La puerta era una invitación, un portal a un mundo distinto al que vivía desde hacía ya muchos meses. El soldado intentó ocultar la sangre que manchaba sus ropas y parte de su piel y se adentró, cojeando, en la taberna. No sabía de cuánto tiempo disponía, pero estaba decidido a aprovecharlo.
Apenas había media docena de parroquianos en el interior neblinoso, todas las miradas se giraron hacia él. Se fijó en los rostros duros y arrogantes de dos largarenianos. Odiaba a esa gente. Hizo acopio de toda su fuerza de voluntad para no lanzar un insulto o una bravuconada a aquellos dos idiotas que no dejaban de mirarle y llegó hasta la barra.

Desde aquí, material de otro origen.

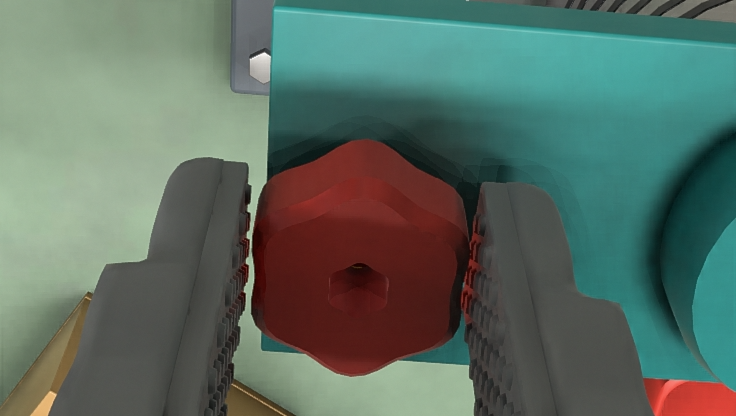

El tabernero le sirvió una jarra de cerveza sin demasiada simpatía. Pensó en hacer uso de la espada, pero el frescor amargo del alcohol atemperó su estado de ánimo lo suficiente como para sentirse relajado por primera vez en mucho tiempo. Se sentó en una mesa y pidió una jarra más, sin importarle nada de cuanto le rodeaba.
Solo llevaba allí unos pocos minutos cuando escuchó el bramido de la guerra. Imaginó la ingente columna de enemigos cayendo sobre la aldea, la oleada de muerte y sangre. Imaginó el fuego arrasando todo a su paso, las personas convertidas en cenizas, los llantos de las mujeres, de los hombres y de los niños. Se dijo que podría haber advertido a todo el mundo de lo que se avecinaba, que quizá alguien hubiera podido escapar. Acalló su conciencia con otro trago de cerveza. Al menos había podido disfrutar de un momento de paz por última vez antes de morir.